George Mitchell obituary

Engineer who developed fracking, the revolutionary and controversial technique for extracting oil and gas

George Mitchell, who has died aged 94, was one of the elite corps of engineers whose ideas, ingenuity and persistence changed the world. He was the father of "fracking" – hydraulic fracturing, the process by which dense shale rocks deep underground are blasted apart to release the gas and oil trapped within – and his innovations, developed over several decades, started an engineering revolution that is transforming the US from a guzzler of imported fuel to an energy-independent nation. Mitchell's influence, and his innovations in getting hard-to-reach fossil fuels out of the ground, have arguably had more effect on US foreign policy than any statesman since the start of the cold war.

The extent of the revolution he brought about is hard to overstate. In the 1990s, the US was so dependent on oil from Saudi Arabia that the future of relations between the world's most powerful nation and the Middle East seemed set. Mitchell opened up a new and previously unthought-of resource – shale gas. Thanks to the hydraulic fracturing techniques that he pioneered, for the first time since the second world war the US could be free of the need to import fuels. The International Energy Agency has predicted that within five years America could be the biggest oil producer in the world.

Born in Galveston, Texas, Mitchell was the son of poor Greek immigrants. His charitable foundation, which has given more than $400m to various causes, programmes and institutions, called his story "quintessentially American". With virtually nothing to his name, he graduated first in his class from Texas A&M University, then joined the "Greatest Generation" of American men fighting in the second world war, as an engineer. Afterwards, he and his wife, Cynthia – whom he married in 1943 – settled in Texas, where he saw at first-hand the bonanza of the early discoveries of oil.

Mitchell became what we could call an entrepreneur and what at the time was termed a "wildcatter". He bought, at great financial risk, areas of Texas that were unregarded by the oil majors. From these he made his first fortune. But it was not until Mitchell brought his engineering expertise to bear on a hitherto neglected problem that he achieved the breakthrough that made his name.

Fracking as a technique was nothing new: the theory had been explored and even demonstrated, if little practised, since the 1940s. The process involved – and still does – blasting water, sand and chemicals at high pressure against dense shale rocks, creating tiny fissures that release the microscopic bubbles of gas trapped within. But the technique was difficult to use in practice, and any gas produced was hard to capture, because of its tendency to leak away rather than be funnelled to the surface in pipes. The work required to drill a single well was not repaid by the fuel yielded.

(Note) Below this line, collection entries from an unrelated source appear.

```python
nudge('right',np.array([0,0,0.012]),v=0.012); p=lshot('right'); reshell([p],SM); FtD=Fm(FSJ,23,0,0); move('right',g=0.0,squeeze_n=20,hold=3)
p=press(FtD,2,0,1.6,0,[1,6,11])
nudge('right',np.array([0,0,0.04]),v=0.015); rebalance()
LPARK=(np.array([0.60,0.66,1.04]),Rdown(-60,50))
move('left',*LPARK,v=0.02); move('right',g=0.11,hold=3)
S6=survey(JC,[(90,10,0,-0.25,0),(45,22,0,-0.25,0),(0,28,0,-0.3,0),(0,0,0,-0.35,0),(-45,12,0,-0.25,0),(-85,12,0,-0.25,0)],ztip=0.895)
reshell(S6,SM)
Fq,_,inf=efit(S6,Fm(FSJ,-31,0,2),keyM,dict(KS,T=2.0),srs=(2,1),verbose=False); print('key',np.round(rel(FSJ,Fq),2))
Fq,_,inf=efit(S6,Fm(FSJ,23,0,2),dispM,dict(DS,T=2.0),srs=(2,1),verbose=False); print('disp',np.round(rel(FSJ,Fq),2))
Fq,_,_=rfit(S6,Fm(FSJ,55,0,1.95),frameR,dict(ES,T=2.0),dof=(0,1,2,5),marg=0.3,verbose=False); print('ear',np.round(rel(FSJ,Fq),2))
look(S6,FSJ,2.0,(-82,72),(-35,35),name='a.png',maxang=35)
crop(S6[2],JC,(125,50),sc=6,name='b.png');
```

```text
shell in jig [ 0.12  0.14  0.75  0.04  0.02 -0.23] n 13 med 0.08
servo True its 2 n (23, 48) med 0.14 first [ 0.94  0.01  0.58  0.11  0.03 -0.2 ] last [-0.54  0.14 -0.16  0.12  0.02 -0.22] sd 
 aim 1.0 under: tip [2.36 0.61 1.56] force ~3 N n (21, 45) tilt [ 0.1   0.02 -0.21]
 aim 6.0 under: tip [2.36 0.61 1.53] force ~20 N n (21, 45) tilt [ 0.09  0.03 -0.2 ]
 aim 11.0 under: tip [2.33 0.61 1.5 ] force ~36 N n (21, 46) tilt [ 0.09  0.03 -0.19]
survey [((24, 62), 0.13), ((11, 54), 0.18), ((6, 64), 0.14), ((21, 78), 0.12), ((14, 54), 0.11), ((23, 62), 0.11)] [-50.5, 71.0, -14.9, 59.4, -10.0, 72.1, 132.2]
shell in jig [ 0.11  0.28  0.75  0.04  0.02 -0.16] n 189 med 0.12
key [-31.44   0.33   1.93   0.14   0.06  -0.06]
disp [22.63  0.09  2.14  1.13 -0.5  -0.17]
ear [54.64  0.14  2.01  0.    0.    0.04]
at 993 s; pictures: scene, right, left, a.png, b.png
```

Mitchell's genius was to bring to bear advances in technology that allowed the massive drilling equipment used to carve out vertical wells to be turned around, underground, to drill horizontal tunnels. The result was revolutionary. Whereas vertical wells were necessarily limited in the amount of gas they could bring to the surface, once it was possible to have horizontal wells branching in all directions – imagine a Christmas tree – the yields increased exponentially. Rock formations could be fracked and fracked again over huge areas underground, with only a small "footprint" revealing its presence at the surface.

In the late 1990s, after nearly two decades of painstaking experimentation, Mitchell's pioneering techniques began to bear fruit. He expanded his fracking operations rapidly and soon attracted the attention of the oil and gas "majors". In 2002, he sold his company to Devon Energy Corporation for $3.5bn.

It was long after Mitchell started using horizontal fracking that the problems began to emerge. The first wells were in unpopulated regions, but as the technique was more widely used, people living near fracking sites found their air and water contaminated, and thanks to a clause inserted into US law in 2005 by the then vice-president, Dick Cheney, who has extensive fossil fuel interests, they were unable to find out which chemicals were being pumped into the land below them. Fracking became a focus for protest.

Mitchell had drilled more than 10,000 wells before selling to Devon. Today there are more than half a million in the US – the flaring of excess gas can be seen from space at night, lighting up the continent like Oxford Street at Christmas.

When Mitchell started his work, the theory of climate change was a quaint backwater of academic research. Within his lifetime, our unquenchable thirst for hydrocarbons has led to fears of a climate catastrophe, as the vast volumes of carbon spewed into the atmosphere are already having effects. Scientists warn we must leave much of the world's fossil fuel resources in the ground if we are to prevent runaway global warming. But as Mitchell found, leaving stuff in the ground does not come naturally to us. The most profitable direction of innovation has always been to squeeze more out of our mineral wealth.

Mitchell himself was a lover of nature, and an ardent philanthropist. His Woodlands estate in Texas was intended as a model village, and he poured a large part of his fortune into conservation, including attempts to save the Texas woodpecker.

Cynthia died in 2009. Mitchell is survived by their 10 children.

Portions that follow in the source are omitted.